«Создалось два враждебных лагеря – отца и Али. Папа в эти дни казался внезапно состарившимся. Порой он был гневен, но чаще задумчив и очень опечален; а Аля была холодная и торжествующая, – вспоминала Н. В. Розанова. – Был папин кабинет и Алина комната. Я бегала между ними. Аля звала меня к себе и, усадив на диванчик, угощала шоколадом и говорила: “Бедненькая! Я не не могу видеть, как тебя развращают эти гнусные разговоры!” А папа, когда встречался со мной, обнимал меня дрожащей рукой и говорил: “Посиди с нами, деточка. Не ходи ‘туда’. Там ‘зло’”».
Шоколад был упомянут, кстати, тоже не просто так. В другом месте своих мемуаров младшая дочь Василия Васильевича рассказывала о том, что будучи страшной сладкоежкой, она однажды украла у своей сводной сестры двадцать копеек и тайком купила на них шоколадные конфеты.
«С первого же момента, когда конфеты очутились в руке, – все очарование пропало. Я чувствовала только свое преступление. Придя домой, я убежала “кое-куда” и, плача, пихала их себе в рот, чтобы только поскорее покончить с ними, которые уже потеряли всякий вкус и стали отвратительны… Лучше бы, если бы я обманула папу и маму, которые бы рассердились, нашумели, но Аля никогда не станет громко бранить, а станет холодной-холодной и совсем чужой, но
И вот теперь этими кусочками шоколада Александра Михайловна как бы возвращала младшей сестре свое расположение, прощала и, можно сказать, подкупала ее, а та все чувствовала и оставалась на отцовской стороне. По меньшей мере так это вспоминалось Надежде Васильевне Верещагиной (урожденной Розановой) в 1937 году, когда она писала свои мемуары и никто в СССР уже давно не вспоминал ни Бейлиса, ни Розанова и вряд ли предполагал, что интерес к ним еще вернется.

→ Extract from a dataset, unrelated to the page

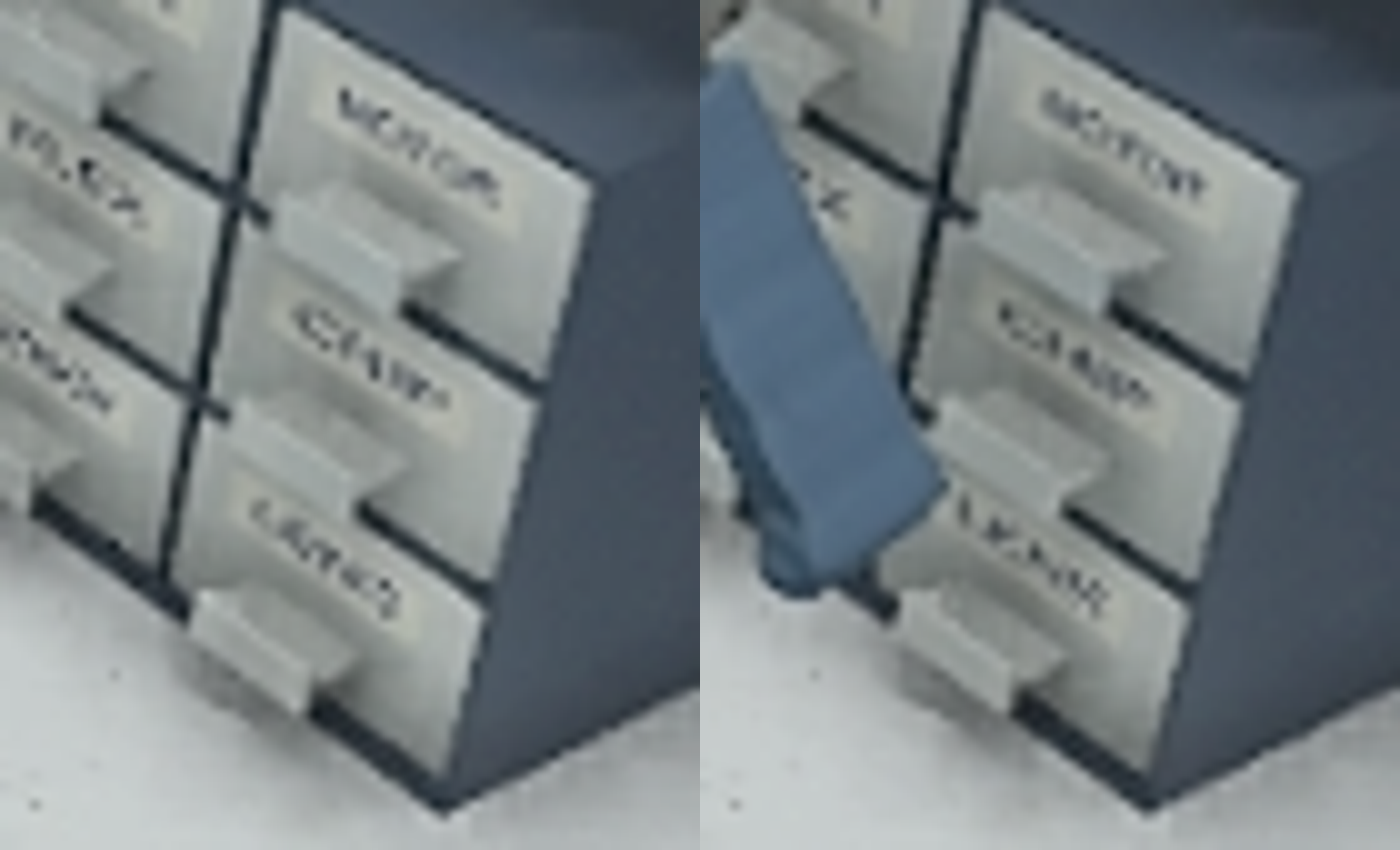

«И так как папа был раздавленный и слабый, а Аля дерзновенно-торжествующая, то меня влекло к папе. Не разум говорил, а сердце. Я как губка впитывала все разговоры вокруг, и в голове моей был полный сумбур. То, что говорил папа, вызывало подчас во мне бурное негодование, порой отчаянье, потому что никак не связывалось с моим отношением к миру, и я не могла принять “жестокость”, но между тем в словах его заключалась некая “тайна”, “влекущая глубина”, которая наполняла меня тревогой. Все то, что говорила Аля, было внешне благородно, возвышенно, человеколюбиво, понятнее для моего разума и совершенно просто. Аля говорила, “как все” (гимназия), и я для душевного равновесия охотно присоединилась бы к ней, но невольно смущенным сердцем я прислушивалась к папе и тянулась к нему».

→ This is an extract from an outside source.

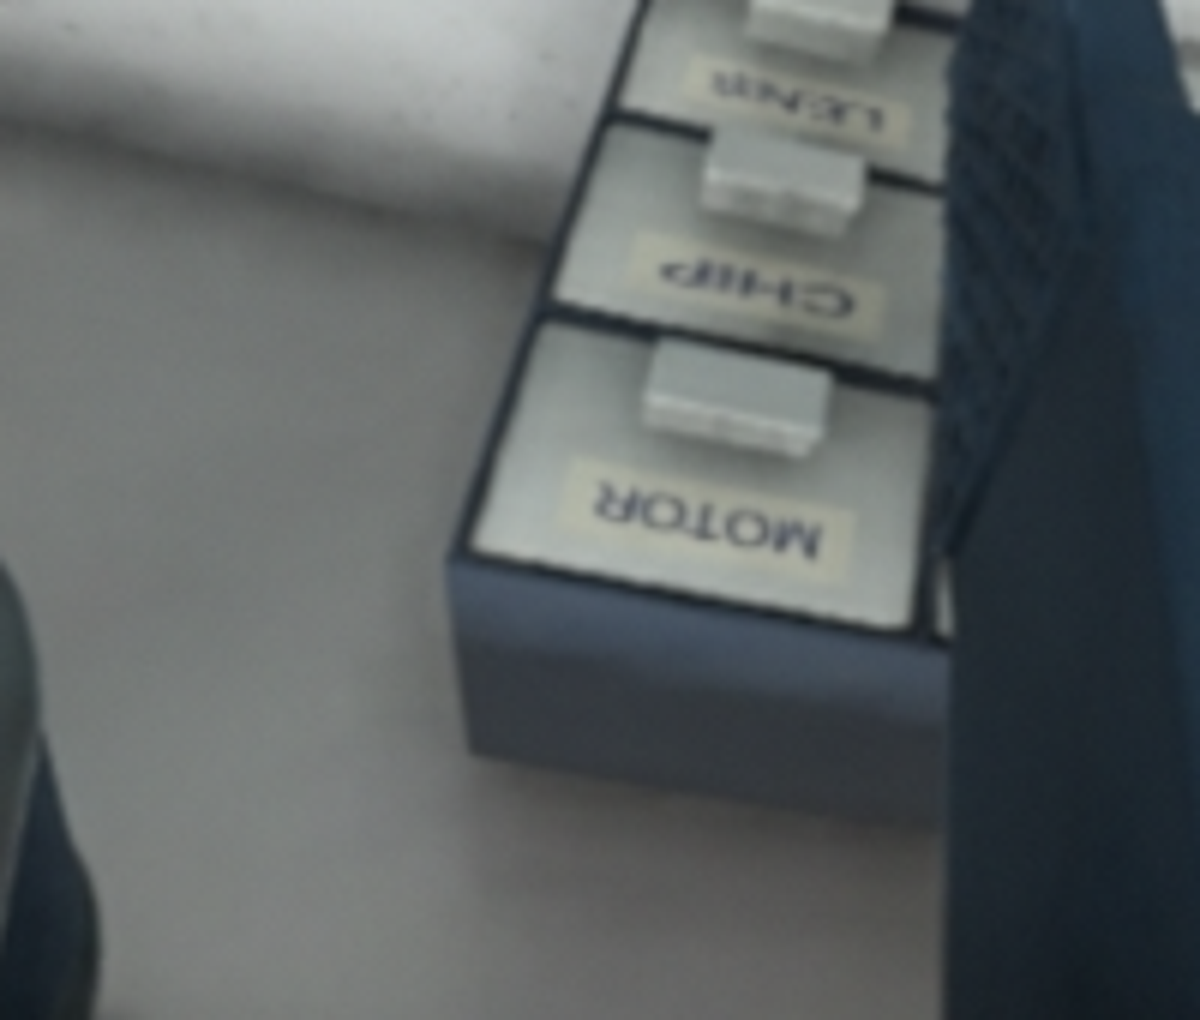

Это не умственное, не рациональное, а именно детское, сердечное восприятие драматической взрослой истории тем важнее, что Надежда Васильевна в мемуарах, относящихся к делу Бейлиса и тогдашней общественной атмосфере, очень трогательно рассказала о дружбе со своей одноклассницей Эсфирью Старобин. Описывая последнюю с невероятной симпатией, очень живо, трогательно, душевно («Утром, по обычаю, опаздывая в гимназию, она брала извозчика и ехала на самом кончике сиденья, спустив ноги на подножку экипажа, в расстегнутом пальто, с шапкой, сбитой на затылок, отчего все ее пышные волосы разметались по ветру. Соскочив с извозчика, она по дороге сбрасывала пальто, испуганно озираясь, пролезала в класс, таща за оборванный ремень свой ранец, из которого с грохотом сыпались учебники, тетради, перья. Случалось, что она только успевала расположиться за партой, в дверях появлялся наш швейцар в ливрее Антон: “Барюшню Старобин извозчик спрашивает. Забыли-с заплатить”. Весь класс покатывался со смеху»), мемуаристка воспроизвела их с девочкой разговоры и споры, которые кажутся странной калькой и детской пародией на переписку Розанова и Гершензона, да и вообще на все непростые русско-еврейские споры и придают этой истории еще одно очень важное и достоверное измерение, сродни камертону.